Tel est le personnage auquel on veut faire jouer le rôle d'inventeur de la machine à feu. Il est difficile qu'au milieu des événements de sa carrière agitée il ait trouvé des loisirs à consacrer à l'étude des sciences. Ses écrits concernant la mécanique se bornent à son petit livre Century of inventions. Nous n'avons rien à dire en effet d'un autre ouvrage qu'il publia sous le titre de An exact and true definition, etc. (Définition vraie et exacte de la plus étonnante machine hydraulique inventée par le très honorable Edouard Somerset, lord-marquis de Worcester, digne d'être loué et admiré, présenté par Sa Seigneurie à Sa Majesté Charles II, notre très gracieux souverain).
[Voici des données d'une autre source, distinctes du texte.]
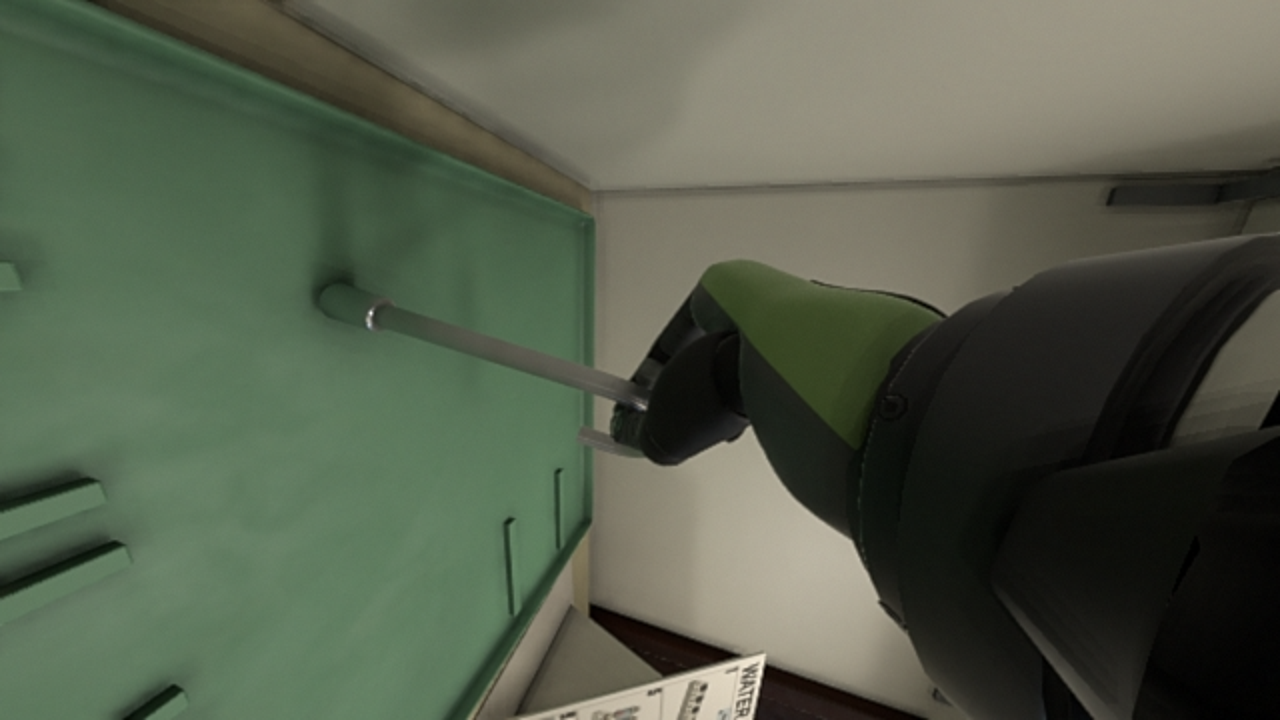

Cette définition vraie et exacte n'est consacrée qu'à l'énumération des usages extraordinaires de son admirable méthode d'élever l'eau par le moyen du feu. L'ouvrage ne contient pas une ligne relative à la description de l'appareil; tout se réduit à une exposition emphatique des services qu'il peut rendre. On y trouve ensuite un acte du parlement qui accorde au marquis le privilége de sa machine, quatre mauvais vers de sa façon en l'honneur de sa découverte, puis le exegi monumentum d'Horace, le tout glorieusement terminé par quelques vers latins et anglais à la louange du noble inventeur, dus à la plume de James Rollock, vieil admirateur de Sa Seigneurie.

Il est assez curieux de savoir comment est venue aux savants anglais l'idée d'attribuer l'invention de la machine à feu au nébuleux auteur du Century of inventions. Au commencement du XVIIIe siècle, lorsque furent construites les premières machines à vapeur qui aient fonctionné en Europe, des discussions assez vives s'élevèrent entre plusieurs mécaniciens qui réclamaient la priorité de l'invention. Le capitaine Savery, qui, comme nous le verrons, a construit la première machine à vapeur qu'ait employée l'industrie, voulait s'attribuer l'honneur tout entier de cette découverte. Denis Papin, informé de ses

prétentions, écrivit aussitôt pour établir ses droits de priorité : l'illustre physicien vivait alors en Allemagne; son refus d'abjurer la religion réformée lui interdisait l'entrée de la France. Il y avait alors à Orléans un savant abbé, nommé Jean de Hautefeuille, grand amateur de mécanique, et qui nous est connu par quelques travaux sur lesquels nous reviendrons. Le pieux abbé ne put supporter la pensée de voir décerner à un hérétique l'honneur d'une si importante découverte, et dans un de ses opuscules (1), il contesta les droits de Papin. Ce fut alors que les Anglais, entrant dans la querelle, produisirent l'ouvrage, jusque-là inaperçu ou méprisé, du marquis de Worcester. Cette intervention, qui semblait mettre les parties d'accord, termina le débat, et la victoire resta acquise au génie britannique. Mais, on le voit, le zèle de l'abbé de Hautefeuille avait été bien mal inspiré, car le marquis de Worcester, en sa qualité d'Anglais, était tout aussi hérétique que Papin; ainsi l'abbé de Hautefeuille n'avait rien fait gagner à la religion, et du même coup il avait dépossédé sa patrie de la gloire légitime qui lui revenait.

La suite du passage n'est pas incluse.